Em termos de gestão, um bom processo de materialidade pode e deve trazer:

Direcionamento para a estratégia e comunicação: a matriz deixa muito claro quais são os temais prioritários sobre os quais devem se concentrar os esforços e investimentos de sustentabilidade para que a empresa obtenha o maior retorno. Também serve para orientar a comunicação do tema, garantindo sua relevância para os principais stakeholders;
Identificação de oportunidades: os diálogos com os stakeholders são um excelente meio para descobrir pontos de melhoria que podem trazer ganhos para ambas as partes, particularmente com clientes e fornecedores;
Melhor relacionamento com stakeholders: o processo também ajuda na construção da confiança e da troca de informações entre empresa e stakeholders, levando a melhores relacionamentos comerciais (um padrão que apareceu no primeiro post deste blog);
Minimização de riscos: ouvindo seus stakeholders, a empresa se torna capaz de identificar e solucionar potenciais problemas antes que eles causem impactos negativos para o negócio, como falhas de comunicação, insatisfação de clientes, problemas nos processos produtivos, etc.

As matrizes de materialidade são sempre divulgadas nos relatórios de sustentabilidade das empresas, e são uma ferramenta fundamental para a qualidade do mesmo, uma vez que são utilizadas para decidir o que é reportado e o que não é, e a que assuntos a empresa dará importância. 

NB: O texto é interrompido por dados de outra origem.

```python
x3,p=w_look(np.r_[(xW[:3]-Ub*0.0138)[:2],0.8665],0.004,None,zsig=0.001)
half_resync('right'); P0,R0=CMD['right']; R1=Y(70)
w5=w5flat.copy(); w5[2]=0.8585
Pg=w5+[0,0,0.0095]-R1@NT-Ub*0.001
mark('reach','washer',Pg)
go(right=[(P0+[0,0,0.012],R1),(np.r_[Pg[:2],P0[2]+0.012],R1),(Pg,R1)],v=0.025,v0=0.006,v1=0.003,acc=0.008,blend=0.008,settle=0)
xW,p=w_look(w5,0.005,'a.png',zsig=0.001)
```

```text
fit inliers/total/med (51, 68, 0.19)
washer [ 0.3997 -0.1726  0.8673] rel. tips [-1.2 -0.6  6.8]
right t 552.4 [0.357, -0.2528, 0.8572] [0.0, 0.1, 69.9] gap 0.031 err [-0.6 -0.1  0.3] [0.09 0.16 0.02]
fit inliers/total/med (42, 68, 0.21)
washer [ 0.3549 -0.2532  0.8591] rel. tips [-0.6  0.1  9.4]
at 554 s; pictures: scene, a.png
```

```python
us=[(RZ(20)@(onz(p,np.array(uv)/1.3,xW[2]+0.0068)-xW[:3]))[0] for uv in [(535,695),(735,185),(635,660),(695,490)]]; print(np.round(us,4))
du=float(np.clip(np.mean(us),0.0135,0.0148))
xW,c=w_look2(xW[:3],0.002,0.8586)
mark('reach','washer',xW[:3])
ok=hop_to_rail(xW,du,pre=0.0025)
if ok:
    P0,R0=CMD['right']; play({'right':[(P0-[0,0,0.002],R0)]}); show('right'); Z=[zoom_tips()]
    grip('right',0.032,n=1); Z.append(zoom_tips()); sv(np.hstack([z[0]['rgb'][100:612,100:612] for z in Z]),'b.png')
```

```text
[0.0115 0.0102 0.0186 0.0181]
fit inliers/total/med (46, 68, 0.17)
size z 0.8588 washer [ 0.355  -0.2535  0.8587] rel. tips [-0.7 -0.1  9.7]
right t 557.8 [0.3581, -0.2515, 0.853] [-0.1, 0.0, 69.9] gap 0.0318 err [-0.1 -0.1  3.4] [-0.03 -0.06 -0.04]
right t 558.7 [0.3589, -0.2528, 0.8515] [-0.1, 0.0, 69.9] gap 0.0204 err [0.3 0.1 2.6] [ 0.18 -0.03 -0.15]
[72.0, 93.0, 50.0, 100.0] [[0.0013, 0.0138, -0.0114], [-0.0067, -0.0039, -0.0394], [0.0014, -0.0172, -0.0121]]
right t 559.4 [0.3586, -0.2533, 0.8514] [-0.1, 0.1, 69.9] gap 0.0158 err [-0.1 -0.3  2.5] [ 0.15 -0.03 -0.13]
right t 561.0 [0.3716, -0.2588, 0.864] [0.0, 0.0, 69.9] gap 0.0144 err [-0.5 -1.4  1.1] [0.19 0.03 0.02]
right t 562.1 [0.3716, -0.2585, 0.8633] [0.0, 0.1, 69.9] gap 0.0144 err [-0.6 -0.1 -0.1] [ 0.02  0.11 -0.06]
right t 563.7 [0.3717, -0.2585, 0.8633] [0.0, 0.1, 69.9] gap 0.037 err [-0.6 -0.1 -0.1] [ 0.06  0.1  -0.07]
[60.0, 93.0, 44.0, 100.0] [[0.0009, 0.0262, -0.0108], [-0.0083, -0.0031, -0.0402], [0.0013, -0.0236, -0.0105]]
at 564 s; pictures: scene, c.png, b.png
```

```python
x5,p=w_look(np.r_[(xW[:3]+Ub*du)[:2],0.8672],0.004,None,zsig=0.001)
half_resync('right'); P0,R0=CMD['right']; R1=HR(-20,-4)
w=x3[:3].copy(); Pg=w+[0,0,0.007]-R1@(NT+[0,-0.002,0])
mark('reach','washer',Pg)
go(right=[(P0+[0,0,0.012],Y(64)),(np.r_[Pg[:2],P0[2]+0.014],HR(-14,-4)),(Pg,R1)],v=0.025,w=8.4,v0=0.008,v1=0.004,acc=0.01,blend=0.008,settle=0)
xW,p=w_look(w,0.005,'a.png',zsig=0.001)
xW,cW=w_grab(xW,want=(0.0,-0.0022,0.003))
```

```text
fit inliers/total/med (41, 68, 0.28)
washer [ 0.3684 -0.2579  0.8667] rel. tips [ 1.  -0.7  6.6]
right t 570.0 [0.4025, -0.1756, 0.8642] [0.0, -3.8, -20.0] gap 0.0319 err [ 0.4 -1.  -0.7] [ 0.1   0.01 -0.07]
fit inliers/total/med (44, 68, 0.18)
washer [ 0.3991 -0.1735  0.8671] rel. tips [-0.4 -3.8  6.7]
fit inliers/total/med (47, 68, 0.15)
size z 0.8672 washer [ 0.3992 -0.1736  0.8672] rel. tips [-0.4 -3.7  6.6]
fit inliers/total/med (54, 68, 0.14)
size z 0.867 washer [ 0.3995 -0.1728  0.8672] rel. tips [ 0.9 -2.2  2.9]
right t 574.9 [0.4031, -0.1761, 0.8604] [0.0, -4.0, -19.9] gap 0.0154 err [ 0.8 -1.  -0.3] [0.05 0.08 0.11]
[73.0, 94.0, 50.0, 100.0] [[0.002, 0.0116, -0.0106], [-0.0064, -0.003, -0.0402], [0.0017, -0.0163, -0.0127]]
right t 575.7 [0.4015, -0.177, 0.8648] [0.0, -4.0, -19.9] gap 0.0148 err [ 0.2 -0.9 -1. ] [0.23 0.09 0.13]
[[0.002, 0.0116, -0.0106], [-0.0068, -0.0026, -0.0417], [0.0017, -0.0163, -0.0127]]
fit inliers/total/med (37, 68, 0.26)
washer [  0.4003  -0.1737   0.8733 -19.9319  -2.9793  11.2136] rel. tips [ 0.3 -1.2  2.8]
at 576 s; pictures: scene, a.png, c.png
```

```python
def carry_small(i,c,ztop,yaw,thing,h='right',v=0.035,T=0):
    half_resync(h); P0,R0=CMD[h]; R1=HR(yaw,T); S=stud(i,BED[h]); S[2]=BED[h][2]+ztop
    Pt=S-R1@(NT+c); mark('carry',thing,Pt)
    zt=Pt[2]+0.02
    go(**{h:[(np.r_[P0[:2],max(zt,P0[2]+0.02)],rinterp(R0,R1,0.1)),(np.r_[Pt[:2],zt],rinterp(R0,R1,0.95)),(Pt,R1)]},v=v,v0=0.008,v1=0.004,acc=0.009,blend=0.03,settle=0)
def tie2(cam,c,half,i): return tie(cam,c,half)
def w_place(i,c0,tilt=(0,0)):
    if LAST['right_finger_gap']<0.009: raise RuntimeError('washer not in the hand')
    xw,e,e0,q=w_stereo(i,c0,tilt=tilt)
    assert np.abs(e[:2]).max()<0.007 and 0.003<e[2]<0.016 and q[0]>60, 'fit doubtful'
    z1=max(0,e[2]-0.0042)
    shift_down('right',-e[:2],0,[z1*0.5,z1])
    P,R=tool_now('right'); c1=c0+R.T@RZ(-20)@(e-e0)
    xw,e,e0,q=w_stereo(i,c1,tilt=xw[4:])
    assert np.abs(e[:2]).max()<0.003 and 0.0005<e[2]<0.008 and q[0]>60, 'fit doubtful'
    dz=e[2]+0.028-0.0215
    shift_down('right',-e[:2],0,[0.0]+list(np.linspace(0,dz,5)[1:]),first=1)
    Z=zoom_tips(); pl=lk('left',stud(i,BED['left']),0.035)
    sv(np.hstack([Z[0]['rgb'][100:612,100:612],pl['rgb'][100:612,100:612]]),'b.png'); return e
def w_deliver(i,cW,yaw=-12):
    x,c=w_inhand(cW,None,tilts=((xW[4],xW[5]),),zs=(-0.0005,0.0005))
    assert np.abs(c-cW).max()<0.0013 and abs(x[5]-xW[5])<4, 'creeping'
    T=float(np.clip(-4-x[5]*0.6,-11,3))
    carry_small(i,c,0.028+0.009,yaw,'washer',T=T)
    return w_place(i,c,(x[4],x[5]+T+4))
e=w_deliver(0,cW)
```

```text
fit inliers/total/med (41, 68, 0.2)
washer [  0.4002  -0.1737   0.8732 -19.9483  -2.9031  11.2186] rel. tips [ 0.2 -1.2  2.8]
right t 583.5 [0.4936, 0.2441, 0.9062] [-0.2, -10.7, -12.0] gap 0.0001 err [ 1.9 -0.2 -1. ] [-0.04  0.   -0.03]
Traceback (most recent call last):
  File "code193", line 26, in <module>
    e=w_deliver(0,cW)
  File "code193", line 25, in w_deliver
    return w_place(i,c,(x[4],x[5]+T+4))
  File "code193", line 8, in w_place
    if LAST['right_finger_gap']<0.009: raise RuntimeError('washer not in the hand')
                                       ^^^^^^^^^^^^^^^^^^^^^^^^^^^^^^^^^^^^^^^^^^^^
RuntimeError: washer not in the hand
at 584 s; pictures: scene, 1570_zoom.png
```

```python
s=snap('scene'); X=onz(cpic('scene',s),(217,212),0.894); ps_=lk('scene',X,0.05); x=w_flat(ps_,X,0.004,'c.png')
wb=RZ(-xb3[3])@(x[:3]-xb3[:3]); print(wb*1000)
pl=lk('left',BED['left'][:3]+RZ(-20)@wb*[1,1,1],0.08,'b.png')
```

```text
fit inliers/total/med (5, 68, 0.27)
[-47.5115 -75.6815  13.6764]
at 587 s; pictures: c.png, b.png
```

A realização de uma materialidade robusta é um dos principais sinais de que a empresa leva a sério seu compromisso com a sustentabilidade. Da próxima vez que tiver contato com um relatório de sustentabilidade, procure pela matriz e por informações sobre como ela foi construída. Certamente ali há bons indícios que orientarão seu julgamento quanto aos outros atributos de sustentabilidade da empresa!